Artist/Maker Unknown
Date Production/Creation
Cca. 1950s-1960s
Entry in the museum collection
1990
Place of origin
Unknown
Current location
National Museum of the Romanian Peasant, Bucharest, Romania
Material
Plaster, toning/varnish
Dimension
61 x 34 x 32 cm (Grey Lenin); 52 x 24 x 21 cm (Red Lenin)
Inventory Number C.Sc-0001, C.Sc-0002
Keyword Cultural heritage Memory Rubbish
Copyright
Status In storage
Image Credit Copyright NMRP
Personality cult, kitsch and oblivion: Busts from the Lenin-Stalin Museum, which existed in Bucharest.
What is this object about, who are the people behind it?
The two busts form part of the V.I. Lenin personality cult, which began in the USSR and spread across the entire Eastern bloc following the installation of socialist state regimes. They bear witness to the way in which museums handle artefacts over time. They come from the Lenin-Stalin Museum established in 1951-1955 in Bucharest (as a branch of the Central V.I. Lenin Museum in Moscow), which operated in various guises until 1990. The busts most probably arrived from the USSR in the 1950s, although after 1945 such sculptures were also produced locally. The history of the Soviet-inspired museum is currently being researched.

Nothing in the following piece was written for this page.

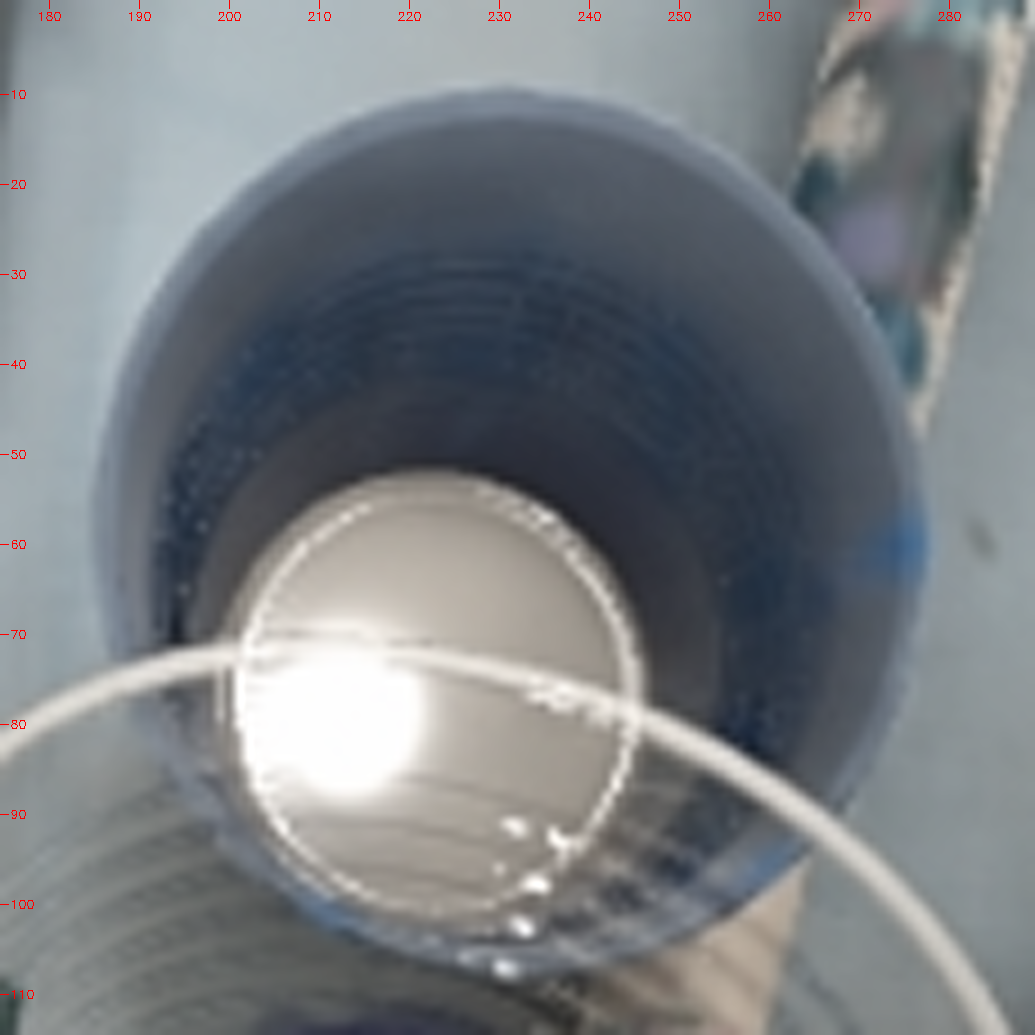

What places is this object related to, how European/transnational is it?
The two busts mirror the relations between Romania and the Eastern bloc as a whole, including the USSR, which became the hegemonic power in Central and Eastern Europe after 1945. The Central V.I. Lenin Museum in Moscow also had branches in several Eastern bloc countries, each broadly replicating the example given by the central museum. The destruction of statues of communist leaders in the 1989 anti-communist revolutions across the entire Eastern bloc is part of the history of de-deification of the leading figures of communism – from the demolition of their statues to their revaluing in places like Grūtas Park or Memento Park – of which these busts form part.

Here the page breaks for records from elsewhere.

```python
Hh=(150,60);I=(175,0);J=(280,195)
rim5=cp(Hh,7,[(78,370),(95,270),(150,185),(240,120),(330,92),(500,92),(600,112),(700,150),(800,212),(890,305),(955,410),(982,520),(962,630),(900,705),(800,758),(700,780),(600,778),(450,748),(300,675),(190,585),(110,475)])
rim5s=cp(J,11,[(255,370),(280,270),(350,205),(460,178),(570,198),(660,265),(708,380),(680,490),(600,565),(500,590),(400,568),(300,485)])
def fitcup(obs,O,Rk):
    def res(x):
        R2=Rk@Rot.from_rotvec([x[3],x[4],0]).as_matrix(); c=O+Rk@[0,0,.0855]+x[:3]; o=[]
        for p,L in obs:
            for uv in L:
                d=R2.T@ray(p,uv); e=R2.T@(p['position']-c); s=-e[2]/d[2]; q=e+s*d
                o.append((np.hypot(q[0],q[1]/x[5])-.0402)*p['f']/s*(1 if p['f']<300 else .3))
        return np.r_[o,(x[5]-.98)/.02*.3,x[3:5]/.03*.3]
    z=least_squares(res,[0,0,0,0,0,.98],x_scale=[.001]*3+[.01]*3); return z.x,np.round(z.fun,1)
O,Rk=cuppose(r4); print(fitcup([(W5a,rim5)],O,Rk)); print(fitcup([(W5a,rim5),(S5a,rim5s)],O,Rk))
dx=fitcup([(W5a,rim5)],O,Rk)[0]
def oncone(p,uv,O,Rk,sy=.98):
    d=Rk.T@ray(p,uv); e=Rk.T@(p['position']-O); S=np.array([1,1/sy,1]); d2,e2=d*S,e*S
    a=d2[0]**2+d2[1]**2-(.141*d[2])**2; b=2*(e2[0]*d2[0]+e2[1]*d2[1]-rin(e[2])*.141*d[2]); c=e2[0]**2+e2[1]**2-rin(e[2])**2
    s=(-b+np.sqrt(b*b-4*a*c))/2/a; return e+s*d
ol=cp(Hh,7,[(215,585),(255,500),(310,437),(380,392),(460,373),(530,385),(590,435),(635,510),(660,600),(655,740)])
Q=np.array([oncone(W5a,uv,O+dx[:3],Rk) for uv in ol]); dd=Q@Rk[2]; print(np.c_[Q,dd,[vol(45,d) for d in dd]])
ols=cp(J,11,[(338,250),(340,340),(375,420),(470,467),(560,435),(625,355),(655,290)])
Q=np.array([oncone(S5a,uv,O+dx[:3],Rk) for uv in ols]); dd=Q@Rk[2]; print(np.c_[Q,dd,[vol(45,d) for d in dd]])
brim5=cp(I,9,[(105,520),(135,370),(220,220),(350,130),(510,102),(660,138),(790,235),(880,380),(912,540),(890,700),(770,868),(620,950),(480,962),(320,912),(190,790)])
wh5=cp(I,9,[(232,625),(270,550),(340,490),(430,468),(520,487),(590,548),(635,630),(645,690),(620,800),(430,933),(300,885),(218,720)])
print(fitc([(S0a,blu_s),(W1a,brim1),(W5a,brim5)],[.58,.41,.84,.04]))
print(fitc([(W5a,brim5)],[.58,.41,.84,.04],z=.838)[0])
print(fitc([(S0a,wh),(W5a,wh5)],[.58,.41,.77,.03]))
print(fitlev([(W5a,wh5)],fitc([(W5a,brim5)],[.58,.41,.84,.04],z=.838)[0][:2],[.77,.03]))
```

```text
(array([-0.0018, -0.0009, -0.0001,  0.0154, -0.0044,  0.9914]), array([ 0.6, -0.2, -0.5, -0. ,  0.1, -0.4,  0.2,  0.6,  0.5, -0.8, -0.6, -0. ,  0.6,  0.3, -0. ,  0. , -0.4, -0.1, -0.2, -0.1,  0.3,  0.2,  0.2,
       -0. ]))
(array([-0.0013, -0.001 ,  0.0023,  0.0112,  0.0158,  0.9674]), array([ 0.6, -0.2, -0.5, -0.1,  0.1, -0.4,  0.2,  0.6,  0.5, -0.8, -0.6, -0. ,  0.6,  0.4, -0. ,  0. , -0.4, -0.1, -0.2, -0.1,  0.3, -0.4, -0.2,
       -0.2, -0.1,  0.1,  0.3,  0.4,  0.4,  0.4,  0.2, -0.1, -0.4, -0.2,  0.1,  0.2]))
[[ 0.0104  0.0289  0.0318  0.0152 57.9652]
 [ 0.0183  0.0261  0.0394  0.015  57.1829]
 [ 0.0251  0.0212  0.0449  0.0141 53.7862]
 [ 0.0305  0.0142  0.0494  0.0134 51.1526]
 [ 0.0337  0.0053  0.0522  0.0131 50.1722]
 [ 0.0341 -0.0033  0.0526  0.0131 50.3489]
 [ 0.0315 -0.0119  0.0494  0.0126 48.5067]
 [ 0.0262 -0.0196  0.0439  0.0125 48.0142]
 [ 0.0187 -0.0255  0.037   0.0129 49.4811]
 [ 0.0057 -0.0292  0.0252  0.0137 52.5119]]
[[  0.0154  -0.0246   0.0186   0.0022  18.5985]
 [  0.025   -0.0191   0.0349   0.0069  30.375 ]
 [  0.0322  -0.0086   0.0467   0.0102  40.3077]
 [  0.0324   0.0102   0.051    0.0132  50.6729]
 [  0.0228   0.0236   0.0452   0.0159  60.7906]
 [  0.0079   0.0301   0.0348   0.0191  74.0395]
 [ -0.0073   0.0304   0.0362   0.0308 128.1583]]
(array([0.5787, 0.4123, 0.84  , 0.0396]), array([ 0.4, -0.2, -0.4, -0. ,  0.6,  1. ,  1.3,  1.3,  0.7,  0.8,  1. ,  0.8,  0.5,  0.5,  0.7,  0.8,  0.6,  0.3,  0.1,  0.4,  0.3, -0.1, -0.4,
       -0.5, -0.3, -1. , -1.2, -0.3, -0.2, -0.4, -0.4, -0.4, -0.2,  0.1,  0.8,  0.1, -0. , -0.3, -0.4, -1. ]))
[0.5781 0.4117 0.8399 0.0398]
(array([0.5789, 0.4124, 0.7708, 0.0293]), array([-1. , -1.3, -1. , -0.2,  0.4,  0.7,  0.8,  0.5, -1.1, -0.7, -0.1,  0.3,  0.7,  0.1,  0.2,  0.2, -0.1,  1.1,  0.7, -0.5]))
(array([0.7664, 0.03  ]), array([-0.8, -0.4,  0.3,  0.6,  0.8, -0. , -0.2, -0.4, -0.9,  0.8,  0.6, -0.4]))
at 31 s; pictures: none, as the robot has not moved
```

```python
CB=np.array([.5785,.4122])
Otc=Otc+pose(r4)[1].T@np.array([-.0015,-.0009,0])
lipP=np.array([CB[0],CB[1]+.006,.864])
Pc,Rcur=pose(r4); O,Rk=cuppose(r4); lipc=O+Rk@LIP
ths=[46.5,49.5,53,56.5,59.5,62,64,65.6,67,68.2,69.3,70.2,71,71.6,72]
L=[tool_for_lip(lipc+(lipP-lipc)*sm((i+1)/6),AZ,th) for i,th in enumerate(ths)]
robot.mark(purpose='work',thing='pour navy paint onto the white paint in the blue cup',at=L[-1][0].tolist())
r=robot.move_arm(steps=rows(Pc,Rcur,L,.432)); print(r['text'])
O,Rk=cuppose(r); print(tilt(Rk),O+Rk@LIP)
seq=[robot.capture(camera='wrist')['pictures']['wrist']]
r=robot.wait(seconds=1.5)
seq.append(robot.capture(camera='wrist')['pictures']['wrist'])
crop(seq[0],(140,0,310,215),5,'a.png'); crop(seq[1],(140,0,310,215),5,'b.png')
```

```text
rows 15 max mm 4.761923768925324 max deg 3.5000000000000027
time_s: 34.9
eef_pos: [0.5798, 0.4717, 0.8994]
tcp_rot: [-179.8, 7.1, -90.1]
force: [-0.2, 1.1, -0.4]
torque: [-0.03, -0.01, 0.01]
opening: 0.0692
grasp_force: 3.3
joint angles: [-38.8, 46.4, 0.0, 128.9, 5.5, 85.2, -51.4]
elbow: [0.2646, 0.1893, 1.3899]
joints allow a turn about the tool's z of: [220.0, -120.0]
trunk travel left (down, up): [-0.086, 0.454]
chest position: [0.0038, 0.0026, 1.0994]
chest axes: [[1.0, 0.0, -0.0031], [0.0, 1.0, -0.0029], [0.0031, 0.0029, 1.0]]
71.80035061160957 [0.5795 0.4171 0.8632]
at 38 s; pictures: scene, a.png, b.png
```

Why and how did this object arrive in the museum’s collection?
In 1990, the newly established Museum of the Romanian Peasant inherited the building and a large part of the Communist Party museum’s collections, which it either gave away or threw away. It later found that the basement was home to an additional storeroom where, in the second half of the 1960s, the artefacts from the former Soviet museum had been moved. The two busts most probably come from among that museum's exhibits and were ‘hidden’ in that storeroom when – still in the communist era – Romania distanced itself from the Soviet hegemony and took a nationalist cultural and ideological direction. Thus, the iconic figures of Soviet communism were replaced with a new, national mythology in which the Romanian Communist Party and the state become intertwined.

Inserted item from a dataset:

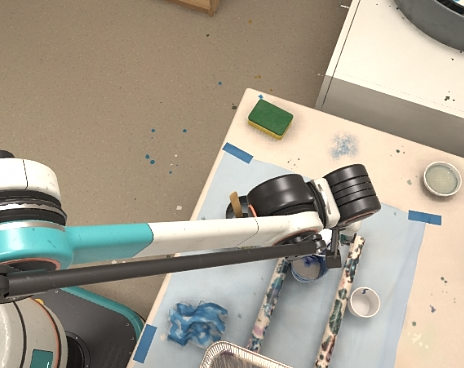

What is the relation of this object to waste?
There are multiple associations between the artefacts and waste. Firstly, both busts were disowned after the Bucharest regime took a nationalist direction. Furthermore, after 1990, all the artefacts of the newly established Museum of the Romanian Peasant started to be classified into art-related aesthetic categories. The busts therefore underwent a double-downgrading: as reproductions of an original and as belonging to the Socialist realism art form. The red bust was exhibited at the "Ciuma" ("Plague") exhibition, and removed from the world of mass production by being modified and implicitly turned into kitsch, which itself is associated with the manipulation of emotions. It was then forgotten, along with the grey bust.